Machine Learning & Cybersecurity: Securing ML in an Adversarial Environment

This is the second in a multipart series that explores machine learning (ML) within cybersecurity. The first post in this series provided a brief background to set the stage. In this second article, I look at how ML models and data might be attacked and how we can make them more secure. Stay tuned for the third part, in which I will discuss ethical considerations.

Machine learning (ML) for cybersecurity offers tremendous benefits and has become a vital component in many security solutions. However, there are also many risks that security professionals must understand when deploying ML as a component of a cybersecurity solution. This article examines possible vulnerabilities and risks, including attacks on the ML process, data, and models. Next, the author proposes implementing adversarial ML to test and protect the vital ML models used for cybersecurity.

Classical ML does not consider purposeful misleading by an adversary. Traditionally, ML focuses on uncovering knowledge and discovering relationships within the data and assumes a non-adversarial environment. For most traditional ML problems, such an approach is acceptable and efficient. (Refer to the previous paper, Machine Learning Overview for Cybersecurity Professionals, for background on ML and its uses within cybersecurity).

Figure 1 – Traditional ML process in a non-adversarial environment.

Unlike many other applications of ML, cybersecurity is an adversarial environment. Adversaries seek to exploit ML vulnerabilities to disrupt ML systems. When ML is used in an adversarial environment, it must be designed and built with the assumption that it will be attacked in all phases. Figure 2 depicts the same ML process within the context of an adversarial environment. The following section will discuss the various types of attacks shown in Figure 2.

Figure 2 – The ML process within an adversarial context, such as cybersecurity.

Attacks on Machine Learning

Though ML has had many successful real-world applications, including in cybersecurity, its methods are vulnerable. Attacks on ML can be categorized based on the phase (training, testing, or inference). These ML attacks can also be classified as causative or exploratory. Causative attacks, which typically occur in the training stage, alter the training data or model parameters. An example of a causative attack is injecting adversarial samples into the training data. In contrast, an exploratory attack does not tamper with the training data or the model. Instead, during the inference stage, an exploratory attack collects information about the data and the model, possibly to evade classification later.

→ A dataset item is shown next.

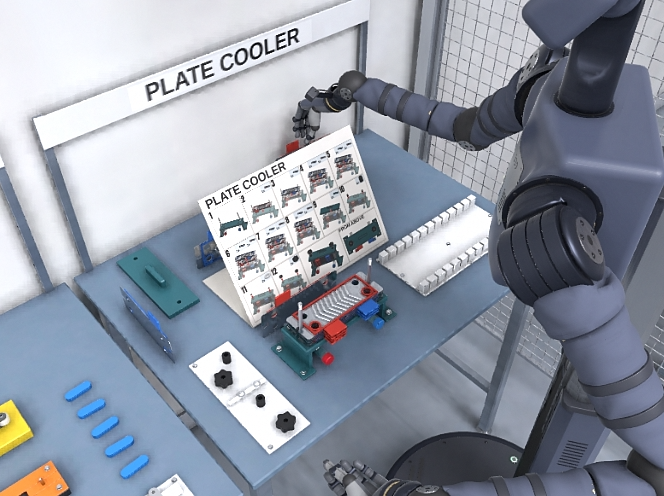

Training and Testing Phase Attacks

Poisoning attacks are causative attacks that alter the training data or model parameters. Since ML methods rely on the quality of the training data, they are vulnerable to training data manipulation. In poisoning attacks, attackers inject adversarial samples into the training data set or manipulate labels to impact the ML algorithm’s performance. The poisoning can also be either direct or indirect. Direct poisoning targets the training data set. Indirect poisoning injects data into the raw data before preprocessing and extracting the training data set.

Since the training data set is often well guarded, poisoning attacks against the original training data set may be difficult. However, in a changing environment, ML models may require retraining so they can adapt. Attackers seek to exploit the need for retraining by targeting the retraining stage of an ML model. For example, an ML model that seeks to determine anomalous network activity must periodically be retrained. An adversary could launch a poisoning attack during this retraining phase by injecting adversarial data.

Inference Phase Attacks

Exploratory attacks do not tamper with the training data or the model. Instead, an exploratory attack collects information about the training data and the model during the inference stage. The attacker could use reversing techniques to discover how the ML algorithms work, possibly duplicate the model, or recover training data. The attacker can use the knowledge gained during an exploratory attack to launch an integrity attack.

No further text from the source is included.